Tudo isso tem um grande efeito no envolvimento que um jogador pode ter com o jogo, seus personagens e narrativas. Muitos encontram novas maneiras de socializar dentro dos jogos, se aproximando de outros jogadores e criando comunidades. Para outros, videogames são equiparados a um esporte - competem inclusive por muito dinheiro e com direito a platéia.

Ocorre que, no fim das contas, existe uma empresa por detrás desses ambientes. E eles são sempre regulados por normas internas, termos de uso específicos. Há uma série de possibilidades de conflitos: itens ou personagens comprados podem não ser entregues ao comprador por acidente, pessoas podem se desentender ou mesmo tentar encontrar jeitos de burlar as regras.
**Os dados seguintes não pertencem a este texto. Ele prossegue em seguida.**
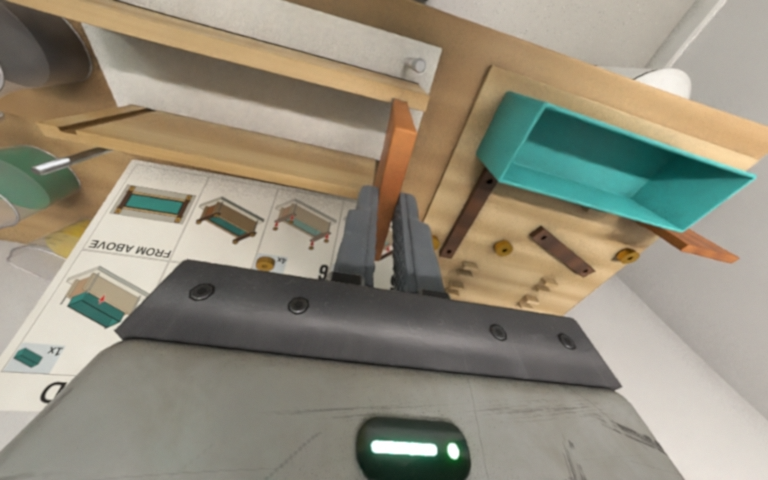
E se isso acontece, os produtores podem ser procurados para resolver. Mas se não resolvem, e se existe um ilícito, sempre existe uma possibilidade de buscar a justiça. Afinal, se de uma hora para outra todo o seu rebanho da sua fazendinha sumir, alguém tem que dar um jeito nisso.

Um desses conflitos surgiu com o jogo Priston Tale, um jogo que cria uma realidade virtual de múltiplos jogadores em que você pode derrotar monstros e completar missões. Uma jogadora gaúcha, que tinha dedicado tempo considerável ao jogo, teve sua conta suspensa, ficando impedida de jogar e "conviver" no jogo.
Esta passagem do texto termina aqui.